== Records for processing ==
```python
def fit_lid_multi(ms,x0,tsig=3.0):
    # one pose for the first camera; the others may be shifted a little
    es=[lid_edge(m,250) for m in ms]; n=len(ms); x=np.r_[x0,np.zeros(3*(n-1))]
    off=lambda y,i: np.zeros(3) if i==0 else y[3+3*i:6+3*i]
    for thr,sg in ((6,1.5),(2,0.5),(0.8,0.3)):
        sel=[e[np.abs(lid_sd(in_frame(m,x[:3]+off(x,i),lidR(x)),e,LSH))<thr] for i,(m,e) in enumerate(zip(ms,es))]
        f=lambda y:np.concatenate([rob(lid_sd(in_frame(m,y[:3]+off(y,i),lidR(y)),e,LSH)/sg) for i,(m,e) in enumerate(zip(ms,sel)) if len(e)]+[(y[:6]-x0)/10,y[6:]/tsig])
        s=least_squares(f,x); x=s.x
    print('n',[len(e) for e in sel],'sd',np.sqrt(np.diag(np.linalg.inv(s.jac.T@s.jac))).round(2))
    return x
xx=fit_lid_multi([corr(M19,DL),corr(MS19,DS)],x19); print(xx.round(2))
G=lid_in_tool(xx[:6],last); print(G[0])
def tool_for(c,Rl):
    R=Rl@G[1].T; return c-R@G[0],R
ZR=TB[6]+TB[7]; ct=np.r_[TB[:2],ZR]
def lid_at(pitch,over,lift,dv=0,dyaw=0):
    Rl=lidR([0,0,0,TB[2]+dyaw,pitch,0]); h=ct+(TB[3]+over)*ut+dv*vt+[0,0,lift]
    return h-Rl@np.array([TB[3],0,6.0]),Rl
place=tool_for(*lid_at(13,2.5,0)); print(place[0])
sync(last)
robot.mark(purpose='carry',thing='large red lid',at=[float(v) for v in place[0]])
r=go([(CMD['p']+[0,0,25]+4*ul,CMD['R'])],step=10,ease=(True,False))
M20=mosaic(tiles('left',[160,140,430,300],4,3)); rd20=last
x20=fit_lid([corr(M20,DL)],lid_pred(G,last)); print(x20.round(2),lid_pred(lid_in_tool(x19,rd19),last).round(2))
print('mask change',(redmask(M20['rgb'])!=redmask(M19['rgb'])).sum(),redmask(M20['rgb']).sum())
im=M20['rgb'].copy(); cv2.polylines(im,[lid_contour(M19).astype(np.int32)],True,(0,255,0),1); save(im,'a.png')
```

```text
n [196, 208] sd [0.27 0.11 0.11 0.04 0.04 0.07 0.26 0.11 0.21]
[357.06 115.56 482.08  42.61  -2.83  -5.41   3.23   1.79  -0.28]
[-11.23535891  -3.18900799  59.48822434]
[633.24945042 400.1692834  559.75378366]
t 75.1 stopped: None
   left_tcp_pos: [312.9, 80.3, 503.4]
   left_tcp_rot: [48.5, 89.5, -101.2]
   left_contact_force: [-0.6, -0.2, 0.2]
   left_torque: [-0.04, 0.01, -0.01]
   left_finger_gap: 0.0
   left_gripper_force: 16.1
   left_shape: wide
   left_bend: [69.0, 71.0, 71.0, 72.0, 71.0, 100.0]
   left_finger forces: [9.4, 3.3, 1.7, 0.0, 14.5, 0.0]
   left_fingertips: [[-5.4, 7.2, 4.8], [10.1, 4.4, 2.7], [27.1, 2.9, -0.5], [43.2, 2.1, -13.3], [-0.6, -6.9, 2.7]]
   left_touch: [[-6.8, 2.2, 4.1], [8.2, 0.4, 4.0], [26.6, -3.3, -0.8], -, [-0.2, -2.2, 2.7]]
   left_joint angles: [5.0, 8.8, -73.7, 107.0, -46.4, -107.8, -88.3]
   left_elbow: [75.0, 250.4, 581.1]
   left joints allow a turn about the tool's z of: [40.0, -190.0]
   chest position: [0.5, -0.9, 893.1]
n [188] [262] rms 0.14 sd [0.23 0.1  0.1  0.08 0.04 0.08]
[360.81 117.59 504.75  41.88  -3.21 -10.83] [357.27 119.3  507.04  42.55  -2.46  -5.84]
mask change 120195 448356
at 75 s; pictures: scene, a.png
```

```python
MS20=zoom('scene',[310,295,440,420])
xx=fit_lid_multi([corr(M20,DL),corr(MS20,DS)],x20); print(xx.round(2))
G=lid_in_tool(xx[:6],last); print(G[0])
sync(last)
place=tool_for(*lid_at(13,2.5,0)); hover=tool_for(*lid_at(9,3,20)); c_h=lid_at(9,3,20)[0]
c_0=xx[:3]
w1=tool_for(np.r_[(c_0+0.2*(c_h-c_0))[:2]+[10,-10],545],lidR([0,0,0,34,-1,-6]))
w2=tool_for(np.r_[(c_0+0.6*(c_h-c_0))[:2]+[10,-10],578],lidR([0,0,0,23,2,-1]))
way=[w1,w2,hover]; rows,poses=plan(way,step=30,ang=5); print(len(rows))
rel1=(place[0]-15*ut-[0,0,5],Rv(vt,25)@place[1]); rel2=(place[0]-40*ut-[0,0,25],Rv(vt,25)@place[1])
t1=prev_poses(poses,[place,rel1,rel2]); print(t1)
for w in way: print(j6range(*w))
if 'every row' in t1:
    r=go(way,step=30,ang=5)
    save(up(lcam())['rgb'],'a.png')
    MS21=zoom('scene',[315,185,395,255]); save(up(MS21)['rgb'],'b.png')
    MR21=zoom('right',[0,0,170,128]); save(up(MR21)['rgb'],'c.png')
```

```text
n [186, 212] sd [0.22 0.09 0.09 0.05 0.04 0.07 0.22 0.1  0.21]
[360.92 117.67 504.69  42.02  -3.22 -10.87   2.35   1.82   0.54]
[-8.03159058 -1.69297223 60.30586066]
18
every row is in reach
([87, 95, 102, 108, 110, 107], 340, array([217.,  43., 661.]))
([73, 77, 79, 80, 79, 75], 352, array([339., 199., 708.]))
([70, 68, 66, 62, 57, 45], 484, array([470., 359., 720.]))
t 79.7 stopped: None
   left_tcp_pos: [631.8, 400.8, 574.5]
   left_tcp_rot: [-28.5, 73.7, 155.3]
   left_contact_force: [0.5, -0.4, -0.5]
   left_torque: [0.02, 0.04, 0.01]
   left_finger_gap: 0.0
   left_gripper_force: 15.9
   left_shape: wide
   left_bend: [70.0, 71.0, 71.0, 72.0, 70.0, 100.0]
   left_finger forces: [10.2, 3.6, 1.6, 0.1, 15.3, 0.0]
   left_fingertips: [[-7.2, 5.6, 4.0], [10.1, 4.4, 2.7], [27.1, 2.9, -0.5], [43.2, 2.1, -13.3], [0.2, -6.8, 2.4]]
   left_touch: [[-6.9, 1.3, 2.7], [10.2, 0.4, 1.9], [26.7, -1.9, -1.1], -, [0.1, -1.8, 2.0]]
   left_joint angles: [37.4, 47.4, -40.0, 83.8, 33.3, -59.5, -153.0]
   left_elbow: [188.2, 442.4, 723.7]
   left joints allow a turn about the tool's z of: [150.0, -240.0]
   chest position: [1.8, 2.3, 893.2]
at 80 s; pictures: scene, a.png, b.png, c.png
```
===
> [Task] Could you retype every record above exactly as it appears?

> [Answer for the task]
```python
def fit_lid_multi(ms,x0,tsig=3.0):
    # one pose for the first camera; the others may be shifted a little
    es=[lid_edge(m,250) for m in ms]; n=len(ms); x=np.r_[x0,np.zeros(3*(n-1))]
    off=lambda y,i: np.zeros(3) if i==0 else y[3+3*i:6+3*i]
    for thr,sg in ((6,1.5),(2,0.5),(0.8,0.3)):
        sel=[e[np.abs(lid_sd(in_frame(m,x[:3]+off(x,i),lidR(x)),e,LSH))<thr] for i,(m,e) in enumerate(zip(ms,es))]
        f=lambda y:np.concatenate([rob(lid_sd(in_frame(m,y[:3]+off(y,i),lidR(y)),e,LSH)/sg) for i,(m,e) in enumerate(zip(ms,sel)) if len(e)]+[(y[:6]-x0)/10,y[6:]/tsig])
        s=least_squares(f,x); x=s.x
    print('n',[len(e) for e in sel],'sd',np.sqrt(np.diag(np.linalg.inv(s.jac.T@s.jac))).round(2))
    return x
xx=fit_lid_multi([corr(M19,DL),corr(MS19,DS)],x19); print(xx.round(2))
G=lid_in_tool(xx[:6],last); print(G[0])
def tool_for(c,Rl):
    R=Rl@G[1].T; return c-R@G[0],R
ZR=TB[6]+TB[7]; ct=np.r_[TB[:2],ZR]
def lid_at(pitch,over,lift,dv=0,dyaw=0):
    Rl=lidR([0,0,0,TB[2]+dyaw,pitch,0]); h=ct+(TB[3]+over)*ut+dv*vt+[0,0,lift]
    return h-Rl@np.array([TB[3],0,6.0]),Rl
place=tool_for(*lid_at(13,2.5,0)); print(place[0])
sync(last)
robot.mark(purpose='carry',thing='large red lid',at=[float(v) for v in place[0]])
r=go([(CMD['p']+[0,0,25]+4*ul,CMD['R'])],step=10,ease=(True,False))
M20=mosaic(tiles('left',[160,140,430,300],4,3)); rd20=last
x20=fit_lid([corr(M20,DL)],lid_pred(G,last)); print(x20.round(2),lid_pred(lid_in_tool(x19,rd19),last).round(2))
print('mask change',(redmask(M20['rgb'])!=redmask(M19['rgb'])).sum(),redmask(M20['rgb']).sum())
im=M20['rgb'].copy(); cv2.polylines(im,[lid_contour(M19).astype(np.int32)],True,(0,255,0),1); save(im,'a.png')
```

```text
n [196, 208] sd [0.27 0.11 0.11 0.04 0.04 0.07 0.26 0.11 0.21]
[357.06 115.56 482.08  42.61  -2.83  -5.41   3.23   1.79  -0.28]
[-11.23535891  -3.18900799  59.48822434]
[633.24945042 400.1692834  559.75378366]
t 75.1 stopped: None
   left_tcp_pos: [312.9, 80.3, 503.4]
   left_tcp_rot: [48.5, 89.5, -101.2]
   left_contact_force: [-0.6, -0.2, 0.2]
   left_torque: [-0.04, 0.01, -0.01]
   left_finger_gap: 0.0
   left_gripper_force: 16.1
   left_shape: wide
   left_bend: [69.0, 71.0, 71.0, 72.0, 71.0, 100.0]
   left_finger forces: [9.4, 3.3, 1.7, 0.0, 14.5, 0.0]
   left_fingertips: [[-5.4, 7.2, 4.8], [10.1, 4.4, 2.7], [27.1, 2.9, -0.5], [43.2, 2.1, -13.3], [-0.6, -6.9, 2.7]]
   left_touch: [[-6.8, 2.2, 4.1], [8.2, 0.4, 4.0], [26.6, -3.3, -0.8], -, [-0.2, -2.2, 2.7]]
   left_joint angles: [5.0, 8.8, -73.7, 107.0, -46.4, -107.8, -88.3]
   left_elbow: [75.0, 250.4, 581.1]
   left joints allow a turn about the tool's z of: [40.0, -190.0]
   chest position: [0.5, -0.9, 893.1]
n [188] [262] rms 0.14 sd [0.23 0.1  0.1  0.08 0.04 0.08]
[360.81 117.59 504.75  41.88  -3.21 -10.83] [357.27 119.3  507.04  42.55  -2.46  -5.84]
mask change 120195 448356
at 75 s; pictures: scene, a.png
```

```python
MS20=zoom('scene',[310,295,440,420])
xx=fit_lid_multi([corr(M20,DL),corr(MS20,DS)],x20); print(xx.round(2))
G=lid_in_tool(xx[:6],last); print(G[0])
sync(last)
place=tool_for(*lid_at(13,2.5,0)); hover=tool_for(*lid_at(9,3,20)); c_h=lid_at(9,3,20)[0]
c_0=xx[:3]
w1=tool_for(np.r_[(c_0+0.2*(c_h-c_0))[:2]+[10,-10],545],lidR([0,0,0,34,-1,-6]))
w2=tool_for(np.r_[(c_0+0.6*(c_h-c_0))[:2]+[10,-10],578],lidR([0,0,0,23,2,-1]))
way=[w1,w2,hover]; rows,poses=plan(way,step=30,ang=5); print(len(rows))
rel1=(place[0]-15*ut-[0,0,5],Rv(vt,25)@place[1]); rel2=(place[0]-40*ut-[0,0,25],Rv(vt,25)@place[1])
t1=prev_poses(poses,[place,rel1,rel2]); print(t1)
for w in way: print(j6range(*w))
if 'every row' in t1:
    r=go(way,step=30,ang=5)
    save(up(lcam())['rgb'],'a.png')
    MS21=zoom('scene',[315,185,395,255]); save(up(MS21)['rgb'],'b.png')
    MR21=zoom('right',[0,0,170,128]); save(up(MR21)['rgb'],'c.png')
```

```text
n [186, 212] sd [0.22 0.09 0.09 0.05 0.04 0.07 0.22 0.1  0.21]
[360.92 117.67 504.69  42.02  -3.22 -10.87   2.35   1.82   0.54]
[-8.03159058 -1.69297223 60.30586066]
18
every row is in reach
([87, 95, 102, 108, 110, 107], 340, array([217.,  43., 661.]))
([73, 77, 79, 80, 79, 75], 352, array([339., 199., 708.]))
([70, 68, 66, 62, 57, 45], 484, array([470., 359., 720.]))
t 79.7 stopped: None
   left_tcp_pos: [631.8, 400.8, 574.5]
   left_tcp_rot: [-28.5, 73.7, 155.3]
   left_contact_force: [0.5, -0.4, -0.5]
   left_torque: [0.02, 0.04, 0.01]
   left_finger_gap: 0.0
   left_gripper_force: 15.9
   left_shape: wide
   left_bend: [70.0, 71.0, 71.0, 72.0, 70.0, 100.0]
   left_finger forces: [10.2, 3.6, 1.6, 0.1, 15.3, 0.0]
   left_fingertips: [[-7.2, 5.6, 4.0], [10.1, 4.4, 2.7], [27.1, 2.9, -0.5], [43.2, 2.1, -13.3], [0.2, -6.8, 2.4]]
   left_touch: [[-6.9, 1.3, 2.7], [10.2, 0.4, 1.9], [26.7, -1.9, -1.1], -, [0.1, -1.8, 2.0]]
   left_joint angles: [37.4, 47.4, -40.0, 83.8, 33.3, -59.5, -153.0]
   left_elbow: [188.2, 442.4, 723.7]
   left joints allow a turn about the tool's z of: [150.0, -240.0]
   chest position: [1.8, 2.3, 893.2]
at 80 s; pictures: scene, a.png, b.png, c.png
```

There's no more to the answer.